Buur T, Will E J
Department of Renal Medicine, St James's University Hospital, Leeds, UK.
Nephrol Dial Transplant. 1994;9(4):395-8.
The traditional method for measuring vascular access recirculation has been questioned. We have compared methods based on samples from the femoral artery, a peripheral vein, and a slow flow technique.

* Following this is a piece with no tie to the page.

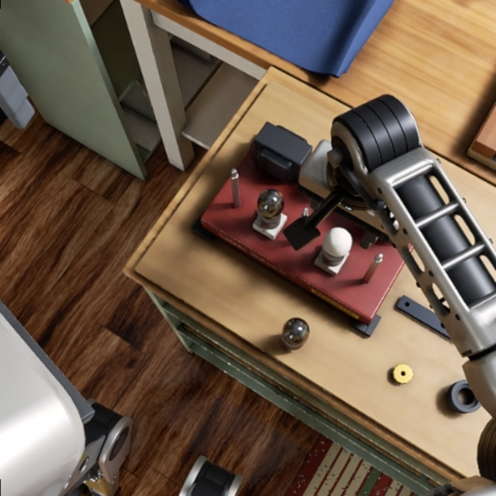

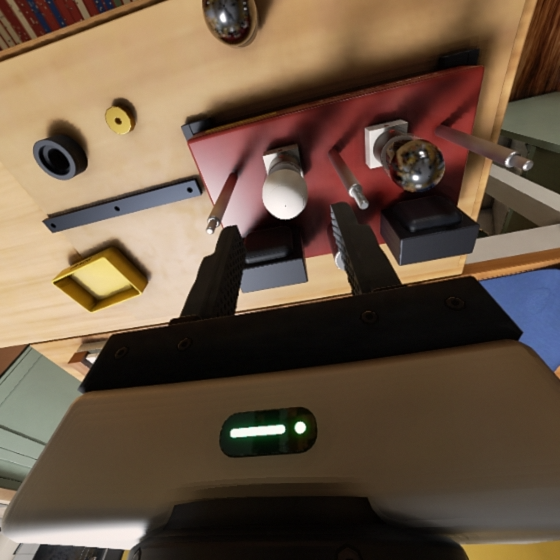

Seventeen patients on high-flux haemodialysis with blood flow 355 +/- 42 ml/min were examined after 60 min of treatment. Using urea as the marker solute, recirculation was 0.0 +/- 1.8% (femoral artery), 6.7 +/- 2.7% (peripheral vein), and 4.7 +/- 1.6% (slow flow), and using creatinine 0.1 +/- 1.4% (femoral artery), 7.8 +/- 3.0% (peripheral vein) and 2.9 +/- 1.2 (slow flow). Access recirculation was non-existent among these patients when using the femoral artery sample: maximum 3.1%. In contrast, the traditional method (peripheral vein) produced values up to 13.5%. The observed differences can be explained by cardiopulmonary recirculation. Blood returning from the periphery mixes with blood returning from the dialyser, so that solute concentration will be less in femoral artery than in peripheral vein. In conclusion, neither the traditional method nor slow-flow techniques accurately quantify access recirculation. Cardiopulmonary recirculation must be considered in kinetic studies, including routine dialysis prescription, where samples should be taken at least 2 min after termination of dialysis.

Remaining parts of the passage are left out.